Three types of customer journey
Lead generation is a classic thought leadership objective. You’re asking your audience to share their contact details, in return for the knowledge that your thought leadership offers.
Traditionally, this has taken the form of a landing page and whitepaper, often leaving the audience with a sub-standard, uninspiring experience.
But times have changed. Your audience and customers expect more from the content they consume. They want to be engaged and inspired.
Now, the best thought leadership campaigns use a multi-format, multi-channel approach to engaging with customers. Video teasers, data tools and social media campaigns to attract a wide audience, and engaging often interactive deep-dives in reward for personal and contact details.
But what if your objective is less around scale, and more about direct, quality conversations with high-level customers. We find that these are often C-suite influencers to the deals your company needs to win.
This is an entirely different type of challenge. The likelihood of these types of people - whether it be CFOs, CEOs, COOs - getting into conversations with you based on a direct download is not likely. The typical avenue for this type of engagement is events.
We’ve found events, backed by proprietary thought leadership and insights to provide the backbone of discussion, is an attractive lure for those customers with plenty of power.
Strengthening long-term relationships is often overlooked in thought leadership. But in B2B relationships, content can form a strong pillar for your account-based marketing strategy to lean on.

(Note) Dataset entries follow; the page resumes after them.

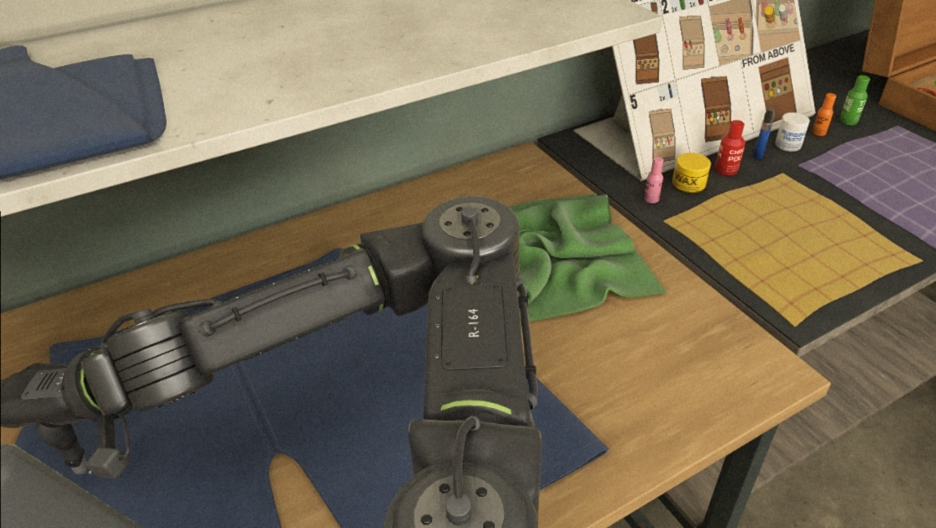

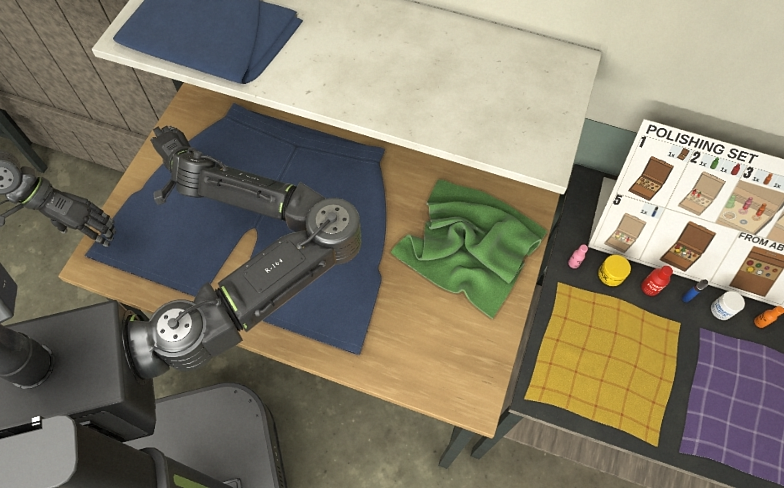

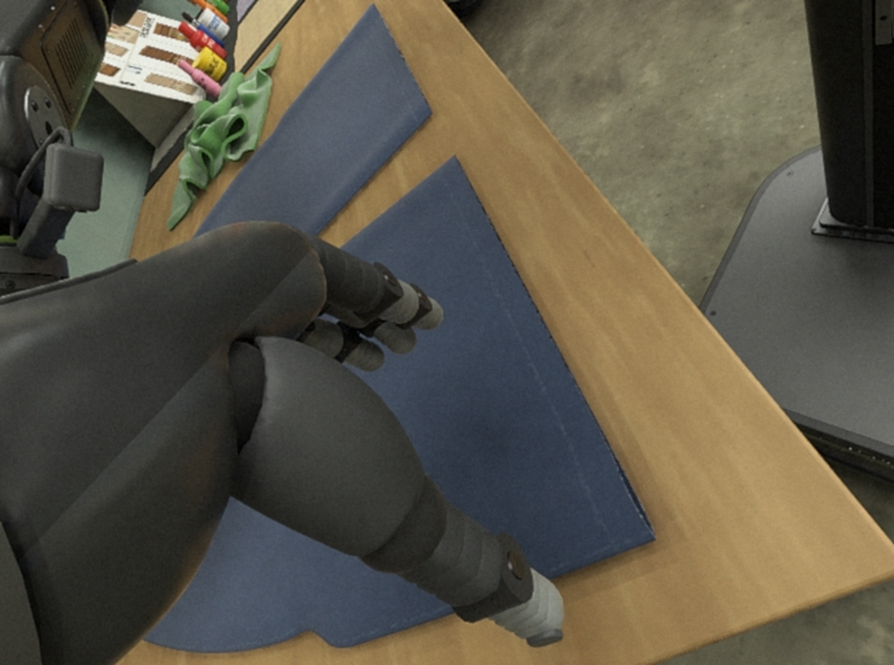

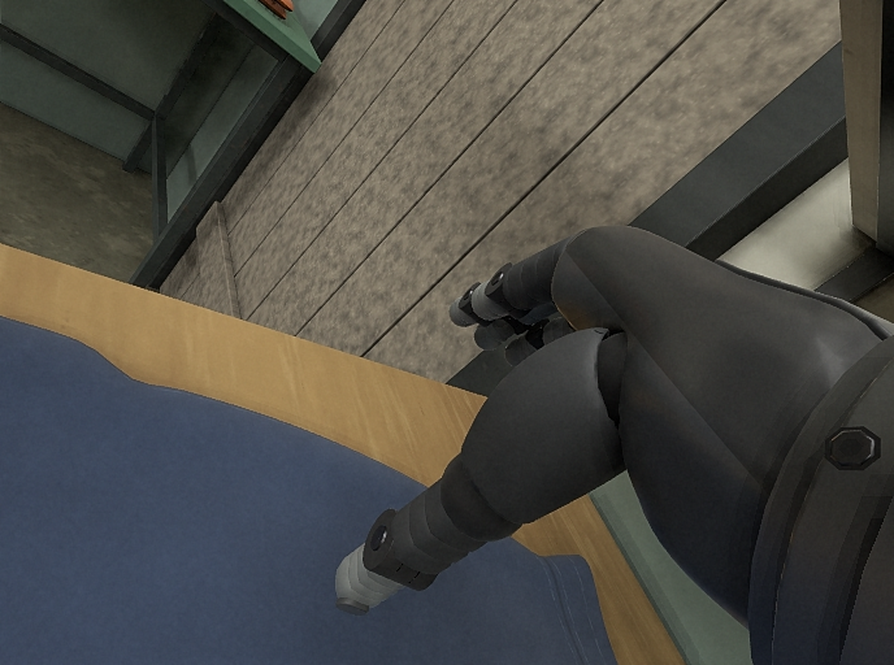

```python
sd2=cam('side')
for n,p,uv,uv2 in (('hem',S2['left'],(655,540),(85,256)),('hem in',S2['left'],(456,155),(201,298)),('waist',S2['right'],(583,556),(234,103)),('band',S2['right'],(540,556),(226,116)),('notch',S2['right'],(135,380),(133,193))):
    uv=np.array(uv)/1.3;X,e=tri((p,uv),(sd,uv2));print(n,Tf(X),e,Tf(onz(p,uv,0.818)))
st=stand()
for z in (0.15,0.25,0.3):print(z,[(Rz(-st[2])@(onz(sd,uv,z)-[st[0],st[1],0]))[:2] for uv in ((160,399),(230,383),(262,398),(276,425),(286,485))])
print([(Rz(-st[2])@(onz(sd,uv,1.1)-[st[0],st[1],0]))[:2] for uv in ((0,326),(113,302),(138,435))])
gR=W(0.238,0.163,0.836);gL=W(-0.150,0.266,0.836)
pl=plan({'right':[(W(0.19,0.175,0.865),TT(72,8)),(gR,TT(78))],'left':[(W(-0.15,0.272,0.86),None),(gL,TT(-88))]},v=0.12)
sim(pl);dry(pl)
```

Giving your client-facing teams the content they need, and the information they need to use it, to nurture their customer relationships, is vital for thought leadership to be more widely accepted and respected in the business.
We recommend building your thought leadership campaign in an ‘always-on’ model, and provide snippets of content throughout the year, keeping customers engaged over the long term.
Always-on uses a scheduled calendar of content that is released quarterly, monthly or even weekly. The goal is to build a regular flow of stories and insight that allow your brand to stay visible, while providing strong hooks to build and engage your core audiences over time.
An always-on model allows you to release content more regularly, which keeps your brand front of mind with your audience. Mental availability is paramount in B2B marketing because it is especially difficult to know when a customer is going to be making a purchase. Keeping your brand on your audience’s radar is half the battle won.